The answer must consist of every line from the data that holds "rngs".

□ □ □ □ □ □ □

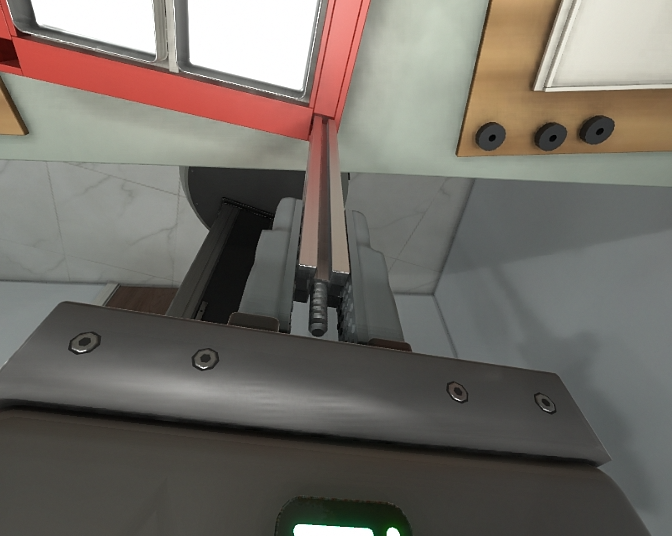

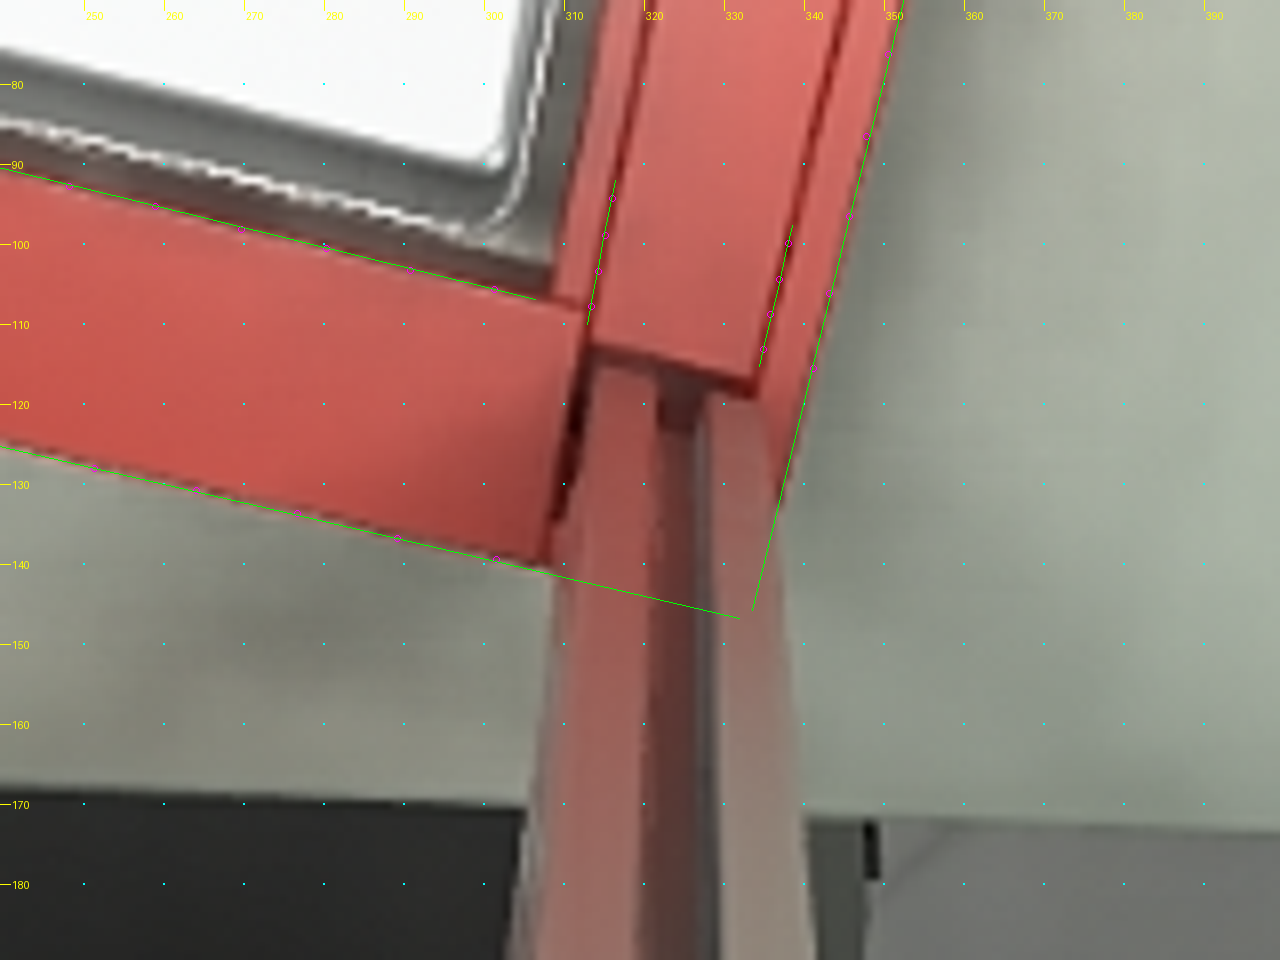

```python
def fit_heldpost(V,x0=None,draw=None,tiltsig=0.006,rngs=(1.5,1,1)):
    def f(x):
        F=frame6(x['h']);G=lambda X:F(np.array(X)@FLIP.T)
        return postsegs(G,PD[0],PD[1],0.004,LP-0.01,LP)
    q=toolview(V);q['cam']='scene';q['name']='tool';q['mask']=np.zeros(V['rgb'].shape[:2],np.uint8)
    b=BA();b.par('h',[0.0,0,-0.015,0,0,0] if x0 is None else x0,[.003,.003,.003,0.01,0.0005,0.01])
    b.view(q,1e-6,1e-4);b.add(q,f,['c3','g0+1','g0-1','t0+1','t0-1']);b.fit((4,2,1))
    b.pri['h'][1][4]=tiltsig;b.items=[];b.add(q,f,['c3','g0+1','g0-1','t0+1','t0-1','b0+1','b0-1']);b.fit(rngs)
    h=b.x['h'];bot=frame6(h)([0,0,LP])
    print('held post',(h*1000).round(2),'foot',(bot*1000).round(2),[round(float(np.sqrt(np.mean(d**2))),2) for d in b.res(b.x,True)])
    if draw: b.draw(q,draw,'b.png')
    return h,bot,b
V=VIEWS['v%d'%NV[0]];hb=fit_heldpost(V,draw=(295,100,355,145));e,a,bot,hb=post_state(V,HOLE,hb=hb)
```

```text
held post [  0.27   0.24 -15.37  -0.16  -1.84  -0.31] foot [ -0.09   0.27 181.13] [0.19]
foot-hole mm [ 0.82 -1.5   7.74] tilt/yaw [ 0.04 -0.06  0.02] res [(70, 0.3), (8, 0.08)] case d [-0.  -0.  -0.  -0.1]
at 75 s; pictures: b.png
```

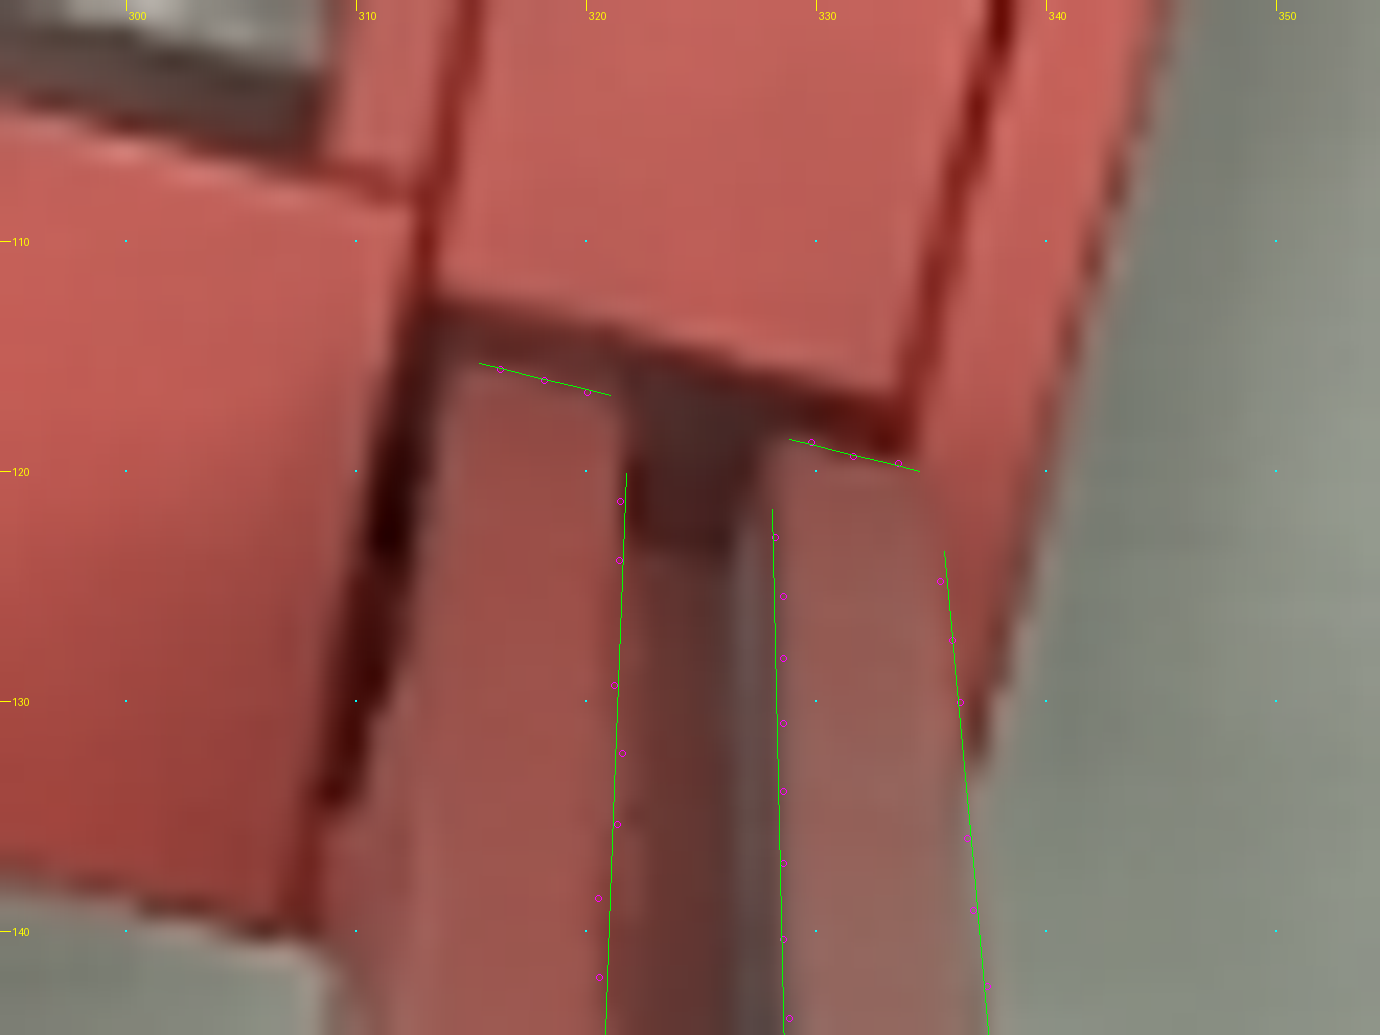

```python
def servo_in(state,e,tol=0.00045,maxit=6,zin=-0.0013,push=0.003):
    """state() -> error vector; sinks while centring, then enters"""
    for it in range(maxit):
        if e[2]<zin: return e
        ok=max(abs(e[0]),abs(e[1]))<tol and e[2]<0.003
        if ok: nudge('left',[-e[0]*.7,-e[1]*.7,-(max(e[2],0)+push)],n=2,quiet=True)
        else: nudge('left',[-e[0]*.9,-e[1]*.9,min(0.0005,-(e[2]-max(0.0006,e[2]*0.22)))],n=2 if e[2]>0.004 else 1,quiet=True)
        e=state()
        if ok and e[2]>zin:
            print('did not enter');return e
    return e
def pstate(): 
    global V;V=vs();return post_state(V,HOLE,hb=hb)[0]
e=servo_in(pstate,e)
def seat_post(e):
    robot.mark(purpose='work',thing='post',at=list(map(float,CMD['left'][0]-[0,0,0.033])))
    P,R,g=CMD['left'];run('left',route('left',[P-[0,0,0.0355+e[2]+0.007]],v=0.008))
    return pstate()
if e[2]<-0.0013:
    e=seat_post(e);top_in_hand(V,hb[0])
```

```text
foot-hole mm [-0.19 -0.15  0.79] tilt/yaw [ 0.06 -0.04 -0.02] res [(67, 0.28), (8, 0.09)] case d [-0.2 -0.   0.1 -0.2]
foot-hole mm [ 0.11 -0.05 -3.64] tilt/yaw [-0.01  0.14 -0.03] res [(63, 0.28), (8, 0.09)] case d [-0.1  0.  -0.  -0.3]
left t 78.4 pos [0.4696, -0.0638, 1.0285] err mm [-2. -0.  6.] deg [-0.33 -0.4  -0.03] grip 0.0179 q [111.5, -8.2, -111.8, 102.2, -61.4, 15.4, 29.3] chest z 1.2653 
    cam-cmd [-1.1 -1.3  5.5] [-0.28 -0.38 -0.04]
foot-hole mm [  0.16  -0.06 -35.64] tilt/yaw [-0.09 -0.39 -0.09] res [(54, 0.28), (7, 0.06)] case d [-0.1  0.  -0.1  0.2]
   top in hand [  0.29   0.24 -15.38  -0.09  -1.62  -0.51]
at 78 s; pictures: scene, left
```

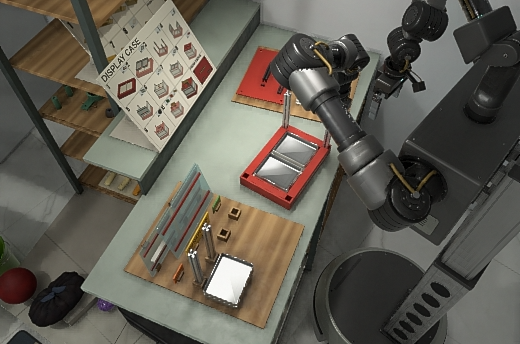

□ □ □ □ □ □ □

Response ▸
def fit_heldpost(V,x0=None,draw=None,tiltsig=0.006,rngs=(1.5,1,1)):
    b.pri['h'][1][4]=tiltsig;b.items=[];b.add(q,f,['c3','g0+1','g0-1','t0+1','t0-1','b0+1','b0-1']);b.fit(rngs)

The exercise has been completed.